Asian Veggie Wraps with Ginger-Cilantro Dipping Sauce from the Public Health Cookbook by the Seattle & King County Department of Public Health—original source of recipe, public domain government resource
- Serves: 4
- 1 garlic clove, minced
- 2 tablespoons brown sugar
- 2 tablespoons fresh ginger, grated
- 4 teaspoons reduced sodium soy sauce (to reduce sodium in this recipe reduce the amount of soy sauce)
- 5 teaspoons rice wine vinegar
- 2 tablespoons tomato paste
- ¼ cup cilantro, chopped
Wraps and Filling
- 8 rice spring roll wrappers
- 2 medium carrots, peeled and shredded
- 1 cup napa cabbage, shredded
- small handful of fresh mint, stems removed, chopped
- 1 celery stalk, thinly sliced
- 4 scallions, diagonally sliced
- 1 tablespoon soy sauce
- Whisk all sauce ingredients in a small bowl then divide sauce into small individual dipping bowls per person.
- Soften spring roll wrappers according to package instructions.

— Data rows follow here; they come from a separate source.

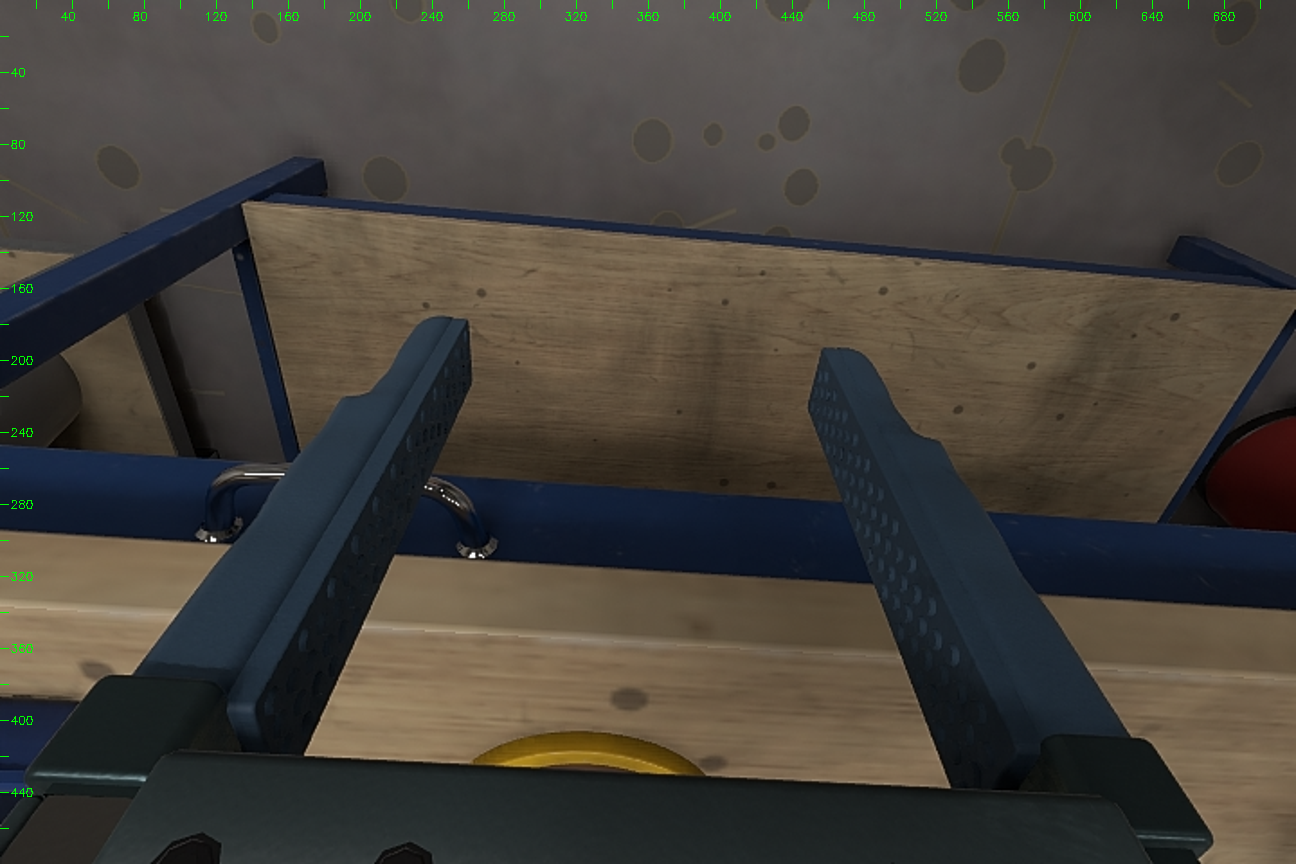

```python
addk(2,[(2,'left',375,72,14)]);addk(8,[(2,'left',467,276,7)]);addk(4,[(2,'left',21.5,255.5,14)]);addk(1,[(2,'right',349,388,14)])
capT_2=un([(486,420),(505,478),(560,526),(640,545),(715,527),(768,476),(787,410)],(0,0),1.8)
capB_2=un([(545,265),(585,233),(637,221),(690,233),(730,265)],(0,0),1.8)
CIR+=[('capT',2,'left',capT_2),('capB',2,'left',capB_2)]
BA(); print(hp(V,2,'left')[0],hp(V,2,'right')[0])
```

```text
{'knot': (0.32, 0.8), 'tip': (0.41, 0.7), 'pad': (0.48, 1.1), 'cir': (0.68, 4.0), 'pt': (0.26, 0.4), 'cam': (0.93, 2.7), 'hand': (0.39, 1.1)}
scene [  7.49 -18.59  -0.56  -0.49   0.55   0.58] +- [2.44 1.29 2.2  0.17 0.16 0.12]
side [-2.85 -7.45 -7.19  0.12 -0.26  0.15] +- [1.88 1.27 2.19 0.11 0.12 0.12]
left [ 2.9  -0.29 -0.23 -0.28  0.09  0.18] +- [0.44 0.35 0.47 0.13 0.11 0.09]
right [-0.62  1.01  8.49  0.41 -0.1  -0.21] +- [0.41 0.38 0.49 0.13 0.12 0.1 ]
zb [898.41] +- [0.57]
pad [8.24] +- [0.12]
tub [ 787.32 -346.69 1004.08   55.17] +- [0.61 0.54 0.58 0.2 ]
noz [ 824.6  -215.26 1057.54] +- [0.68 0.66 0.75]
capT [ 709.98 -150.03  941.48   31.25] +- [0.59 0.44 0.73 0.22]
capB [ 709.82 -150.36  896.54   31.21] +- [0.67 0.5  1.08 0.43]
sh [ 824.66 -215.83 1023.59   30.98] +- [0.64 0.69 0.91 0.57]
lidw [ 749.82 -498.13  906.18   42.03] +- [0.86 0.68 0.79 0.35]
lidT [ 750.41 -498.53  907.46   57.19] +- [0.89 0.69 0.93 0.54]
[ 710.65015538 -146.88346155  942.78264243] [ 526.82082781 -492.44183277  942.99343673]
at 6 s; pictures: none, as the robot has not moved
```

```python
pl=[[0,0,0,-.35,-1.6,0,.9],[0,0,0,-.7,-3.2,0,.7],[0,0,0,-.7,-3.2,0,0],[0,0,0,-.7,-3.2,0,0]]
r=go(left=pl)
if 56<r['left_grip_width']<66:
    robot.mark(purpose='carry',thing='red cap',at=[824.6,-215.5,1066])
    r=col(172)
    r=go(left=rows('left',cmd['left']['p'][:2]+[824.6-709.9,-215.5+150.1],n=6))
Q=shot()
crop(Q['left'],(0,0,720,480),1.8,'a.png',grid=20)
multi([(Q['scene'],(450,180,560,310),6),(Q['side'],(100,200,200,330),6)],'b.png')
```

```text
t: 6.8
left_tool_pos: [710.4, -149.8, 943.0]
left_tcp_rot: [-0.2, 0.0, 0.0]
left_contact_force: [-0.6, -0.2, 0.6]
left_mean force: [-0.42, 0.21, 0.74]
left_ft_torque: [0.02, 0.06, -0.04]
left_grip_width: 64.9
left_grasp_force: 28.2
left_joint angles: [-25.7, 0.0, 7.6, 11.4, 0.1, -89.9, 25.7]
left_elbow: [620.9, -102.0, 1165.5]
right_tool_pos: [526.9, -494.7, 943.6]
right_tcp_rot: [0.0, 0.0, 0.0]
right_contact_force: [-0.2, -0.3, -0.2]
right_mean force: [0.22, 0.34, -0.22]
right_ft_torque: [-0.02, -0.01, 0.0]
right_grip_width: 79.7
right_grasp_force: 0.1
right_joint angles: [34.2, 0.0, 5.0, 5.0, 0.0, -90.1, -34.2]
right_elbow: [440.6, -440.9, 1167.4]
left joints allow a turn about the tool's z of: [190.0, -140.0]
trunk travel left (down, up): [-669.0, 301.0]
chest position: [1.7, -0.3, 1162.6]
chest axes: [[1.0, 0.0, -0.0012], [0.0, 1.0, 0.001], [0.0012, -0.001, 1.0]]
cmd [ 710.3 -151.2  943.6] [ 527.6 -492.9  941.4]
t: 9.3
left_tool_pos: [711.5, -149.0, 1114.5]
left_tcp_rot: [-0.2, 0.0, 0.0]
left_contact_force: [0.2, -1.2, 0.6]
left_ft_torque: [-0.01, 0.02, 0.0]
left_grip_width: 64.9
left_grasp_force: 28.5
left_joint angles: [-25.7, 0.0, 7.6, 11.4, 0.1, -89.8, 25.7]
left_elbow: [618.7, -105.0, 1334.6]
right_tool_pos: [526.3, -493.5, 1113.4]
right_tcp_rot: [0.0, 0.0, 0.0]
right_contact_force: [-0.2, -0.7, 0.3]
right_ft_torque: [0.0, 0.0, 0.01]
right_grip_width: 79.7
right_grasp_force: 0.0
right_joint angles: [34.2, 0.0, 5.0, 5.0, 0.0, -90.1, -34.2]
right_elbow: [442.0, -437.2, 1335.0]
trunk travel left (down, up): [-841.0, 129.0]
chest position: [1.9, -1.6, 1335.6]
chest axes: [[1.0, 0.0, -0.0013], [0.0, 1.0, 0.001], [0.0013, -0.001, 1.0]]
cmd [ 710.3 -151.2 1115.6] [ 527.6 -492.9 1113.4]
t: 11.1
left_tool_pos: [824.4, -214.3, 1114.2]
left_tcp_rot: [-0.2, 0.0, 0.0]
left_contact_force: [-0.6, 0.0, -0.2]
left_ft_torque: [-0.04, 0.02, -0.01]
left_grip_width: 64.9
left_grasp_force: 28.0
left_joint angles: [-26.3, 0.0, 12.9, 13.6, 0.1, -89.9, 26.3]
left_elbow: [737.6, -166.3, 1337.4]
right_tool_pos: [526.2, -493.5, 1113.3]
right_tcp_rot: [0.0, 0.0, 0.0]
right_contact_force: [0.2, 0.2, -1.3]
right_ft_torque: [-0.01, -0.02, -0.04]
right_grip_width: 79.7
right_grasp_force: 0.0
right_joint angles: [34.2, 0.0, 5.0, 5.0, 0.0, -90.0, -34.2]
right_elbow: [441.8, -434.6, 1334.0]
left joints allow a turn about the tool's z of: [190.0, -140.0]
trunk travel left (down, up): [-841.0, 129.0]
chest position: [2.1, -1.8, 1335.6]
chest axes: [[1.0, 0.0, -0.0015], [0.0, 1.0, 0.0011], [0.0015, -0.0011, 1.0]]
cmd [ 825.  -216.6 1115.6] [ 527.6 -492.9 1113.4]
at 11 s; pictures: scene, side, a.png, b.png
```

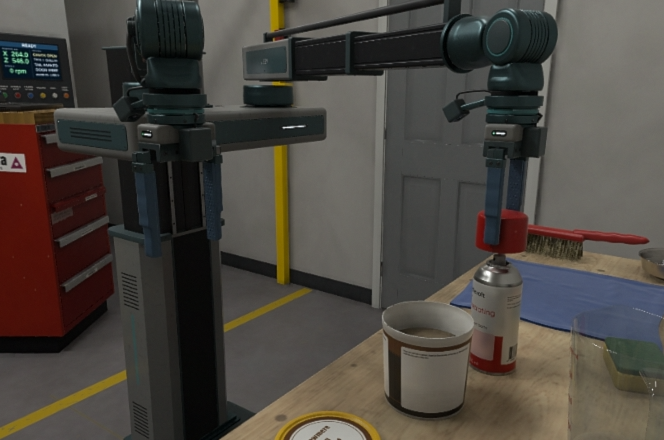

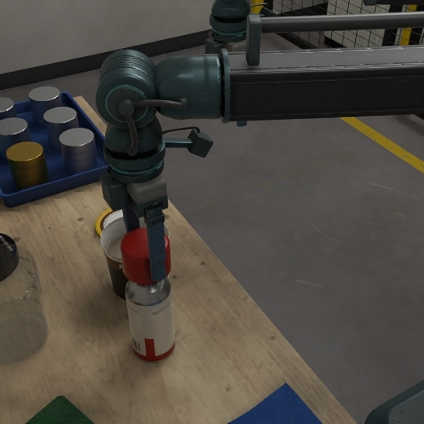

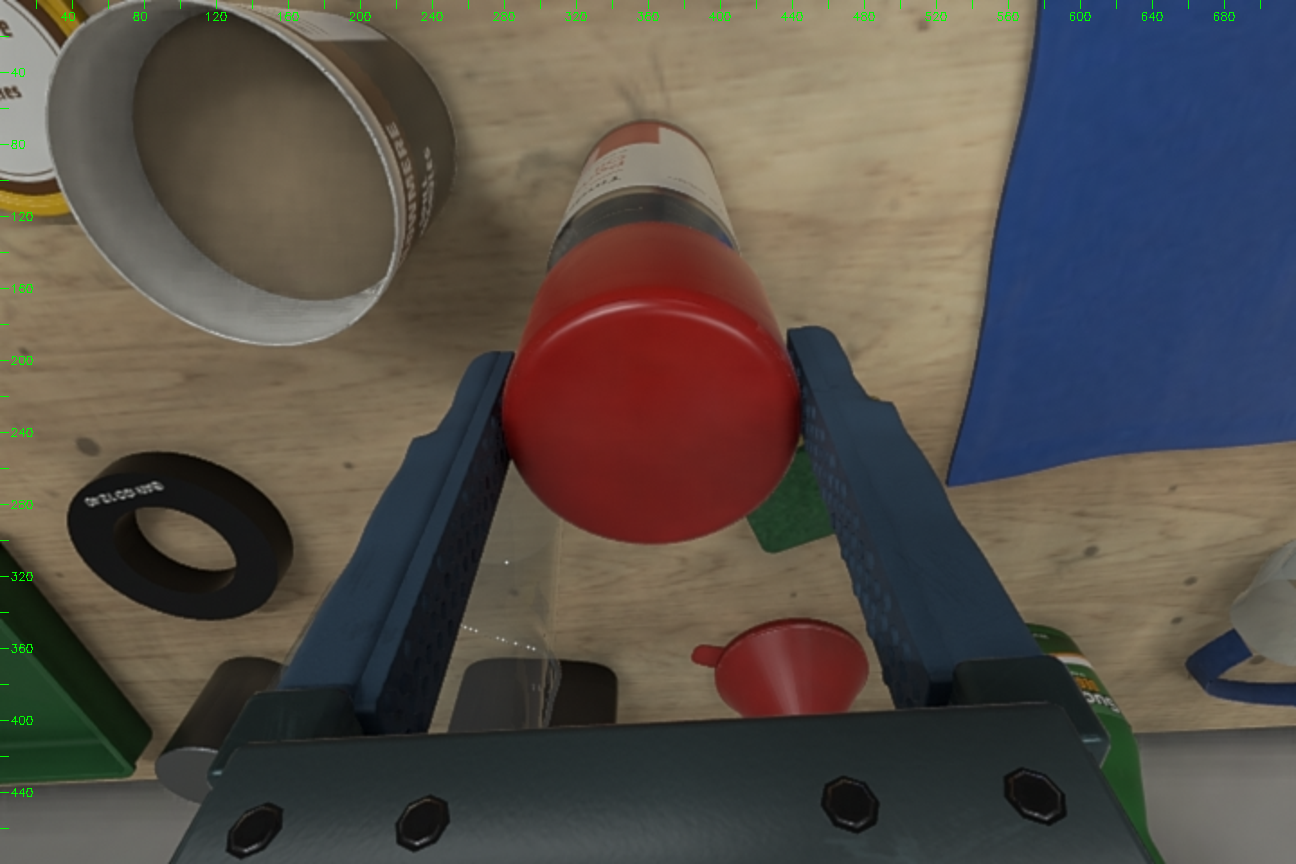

- In a medium-sized bowl, combine carrots, cabbage, mint, celery, scallions and soy sauce and mix thoroughly.
- Spoon equal amounts of vegetable mixture in the center of each wrapper.
- Fold bottom of wrap half-way over mixture then fold the left and right sides over the folded end, overlapping.
- Steam wraps in a vegetable steamer for about 5–7 minutes or until heated through then serve immediately.